Local skills, social change and sustainability have been the key drivers for the New Zealand alcohol industry’s contribution to the local economy, an NZ Institute of Economic Research (NZIER) report shows.

The report says the sector contributes NZ$1.92 billion to GDP, pays $1.819 billion in excise tax and GST, spends $2.02 billion on local goods and services and generates $2.09 billion in exports.

This is against a backdrop where government statistics show alcohol consumption has fallen around 25 per cent since the 70s and 80s, says the NZ Alcohol Beverages Council (NZABC).

“The report shows that the 1,865 beer, wine, and spirits businesses employ around 10,200 people from boutique distilleries in rural areas, specialty production in the regions to head offices in city centres,” NZABC executive director said Bridget MacDonald.

“In addition, another 20,900 are employed indirectly from businesses in the supply chain, from yeast producers and hops growers to packaging, logistics and shipping.

“As a supplier itself, the industry connects to the hospitality industry, which employs around 172,000 in cafes, bars, restaurants, hotels and events businesses.”

“Working in a restaurant or harvesting grapes are often first jobs where young Kiwis develop skills that are transferable to other industries or where they discover their passion that leads to a lifelong career.”

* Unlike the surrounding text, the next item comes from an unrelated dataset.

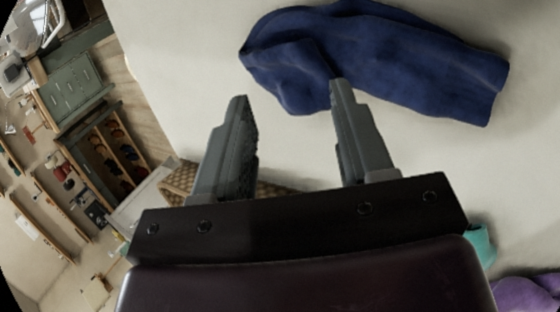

The report also details how the industry and society have changed over the last couple of decades.

 

“Times are changing, people are drinking less, and the industry is changing with those times. People are drinking less and becoming more moderate consumers,” MacDonald continued.

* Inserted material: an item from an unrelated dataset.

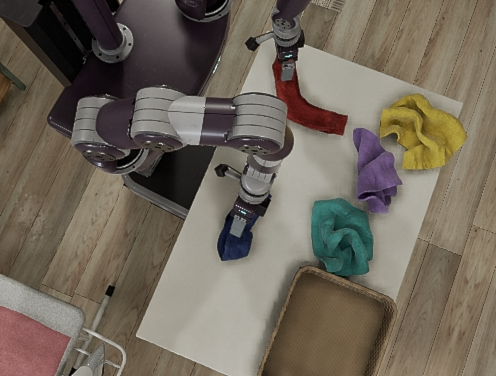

“It’s more about socialising with family and friends over food and a drink––and if people choose not to drink, that’s okay too. We are seeing a shift toward more mindful drinking where consumers sip and savour higher quality beverages or choose no- and low-alcohol options.

“There’s also a definite shift, as in most western countries around the world, to supporting local producers. We’re appreciating locally-sourced talent and goods, which is sustaining the growth of our boutique wineries, distilleries and breweries.

“It’s an exciting time for our industry––we are diversifying our product ranges in response to consumer demands and trends.

“The challenges of today are becoming the opportunities for tomorrow, and this encourages innovation and investment in research and development right throughout the industry––from developing unique hops varieties for beer, embracing indigenous ingredients for spirits to refining viticulture practices to create lower alcohol wines.

“The conscious consumer is not just looking for lower carb but also lower carbon. Industry’s commitment toward carbon-zero and sustainability targets is driving innovation across all aspects of business from sustainable supply chains, recyclable packaging, refining manufacturing processes, zero waste initiatives, reusing byproducts, reducing water and supporting local goods and services.

“At the heart of it is people––from those who grow grapes, grains and hops to our customers who enjoy a drink and convivial times with family and friends. The pandemic has been challenging for most businesses, including our industry.

However, it is resilient and dynamic and will continue to play its part in making a positive contribution to New Zealand’s financial, environmental and social economies as we work through the uncertainty that lies ahead.”